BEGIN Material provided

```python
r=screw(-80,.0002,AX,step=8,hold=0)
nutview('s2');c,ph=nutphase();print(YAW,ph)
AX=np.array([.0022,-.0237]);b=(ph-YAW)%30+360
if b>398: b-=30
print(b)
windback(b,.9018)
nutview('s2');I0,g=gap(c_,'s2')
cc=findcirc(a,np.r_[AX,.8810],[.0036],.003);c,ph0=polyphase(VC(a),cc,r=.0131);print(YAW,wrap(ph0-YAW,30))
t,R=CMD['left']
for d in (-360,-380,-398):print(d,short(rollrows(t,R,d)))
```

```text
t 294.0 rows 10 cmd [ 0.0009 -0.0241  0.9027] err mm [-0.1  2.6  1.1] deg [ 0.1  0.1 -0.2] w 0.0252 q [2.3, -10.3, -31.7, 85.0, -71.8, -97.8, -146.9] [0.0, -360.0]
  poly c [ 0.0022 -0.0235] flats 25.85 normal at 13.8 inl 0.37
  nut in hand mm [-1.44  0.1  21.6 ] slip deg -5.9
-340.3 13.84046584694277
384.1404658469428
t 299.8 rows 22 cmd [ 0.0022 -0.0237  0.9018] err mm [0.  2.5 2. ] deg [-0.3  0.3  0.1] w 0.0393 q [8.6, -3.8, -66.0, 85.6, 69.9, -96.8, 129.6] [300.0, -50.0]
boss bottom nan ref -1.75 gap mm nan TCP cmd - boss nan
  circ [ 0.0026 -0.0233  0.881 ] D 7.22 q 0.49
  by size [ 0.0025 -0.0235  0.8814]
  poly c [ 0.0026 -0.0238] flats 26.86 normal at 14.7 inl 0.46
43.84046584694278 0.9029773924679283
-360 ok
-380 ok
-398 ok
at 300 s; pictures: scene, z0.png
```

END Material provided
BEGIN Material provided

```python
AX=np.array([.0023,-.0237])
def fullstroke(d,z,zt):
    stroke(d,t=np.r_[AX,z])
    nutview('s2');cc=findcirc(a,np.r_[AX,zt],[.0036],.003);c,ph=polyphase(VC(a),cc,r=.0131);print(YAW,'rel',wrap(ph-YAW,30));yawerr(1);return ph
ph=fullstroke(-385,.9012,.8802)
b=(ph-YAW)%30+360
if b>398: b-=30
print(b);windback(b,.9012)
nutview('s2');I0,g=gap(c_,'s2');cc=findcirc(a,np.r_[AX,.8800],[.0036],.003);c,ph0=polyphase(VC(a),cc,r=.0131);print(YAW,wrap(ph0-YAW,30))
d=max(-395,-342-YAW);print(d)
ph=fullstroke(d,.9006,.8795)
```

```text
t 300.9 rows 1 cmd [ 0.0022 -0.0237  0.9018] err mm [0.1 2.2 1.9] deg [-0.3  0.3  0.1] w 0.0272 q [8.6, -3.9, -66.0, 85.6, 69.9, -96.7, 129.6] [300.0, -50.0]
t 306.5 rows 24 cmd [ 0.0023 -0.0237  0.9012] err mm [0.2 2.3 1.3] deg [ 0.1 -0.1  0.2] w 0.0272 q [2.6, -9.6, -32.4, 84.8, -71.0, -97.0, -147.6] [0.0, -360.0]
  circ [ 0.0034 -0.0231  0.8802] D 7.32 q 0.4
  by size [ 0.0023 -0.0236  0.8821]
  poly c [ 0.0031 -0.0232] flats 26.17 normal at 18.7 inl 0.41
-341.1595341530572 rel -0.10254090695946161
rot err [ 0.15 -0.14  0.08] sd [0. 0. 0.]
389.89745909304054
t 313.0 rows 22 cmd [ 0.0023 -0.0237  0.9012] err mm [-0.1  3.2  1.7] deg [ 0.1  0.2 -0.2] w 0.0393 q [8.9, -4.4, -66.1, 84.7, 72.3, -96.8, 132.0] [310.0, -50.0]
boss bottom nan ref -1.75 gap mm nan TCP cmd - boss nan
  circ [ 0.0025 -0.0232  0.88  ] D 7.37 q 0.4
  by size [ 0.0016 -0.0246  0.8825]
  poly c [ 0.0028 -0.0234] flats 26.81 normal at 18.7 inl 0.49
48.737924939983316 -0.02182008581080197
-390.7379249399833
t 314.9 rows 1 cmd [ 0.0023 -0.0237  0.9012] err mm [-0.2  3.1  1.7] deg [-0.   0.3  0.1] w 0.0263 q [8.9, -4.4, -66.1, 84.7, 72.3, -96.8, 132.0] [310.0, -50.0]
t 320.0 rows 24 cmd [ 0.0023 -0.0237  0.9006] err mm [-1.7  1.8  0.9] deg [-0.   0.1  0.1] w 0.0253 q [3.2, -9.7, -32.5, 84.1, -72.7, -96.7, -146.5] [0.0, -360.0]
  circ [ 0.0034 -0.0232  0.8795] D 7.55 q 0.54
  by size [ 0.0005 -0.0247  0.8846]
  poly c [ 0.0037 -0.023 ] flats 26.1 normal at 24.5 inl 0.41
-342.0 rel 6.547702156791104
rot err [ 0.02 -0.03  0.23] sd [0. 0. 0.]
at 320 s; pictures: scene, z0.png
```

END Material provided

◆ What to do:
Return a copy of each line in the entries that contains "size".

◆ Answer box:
  by size [ 0.0025 -0.0235  0.8814]
  by size [ 0.0023 -0.0236  0.8821]
  by size [ 0.0016 -0.0246  0.8825]
  by size [ 0.0005 -0.0247  0.8846]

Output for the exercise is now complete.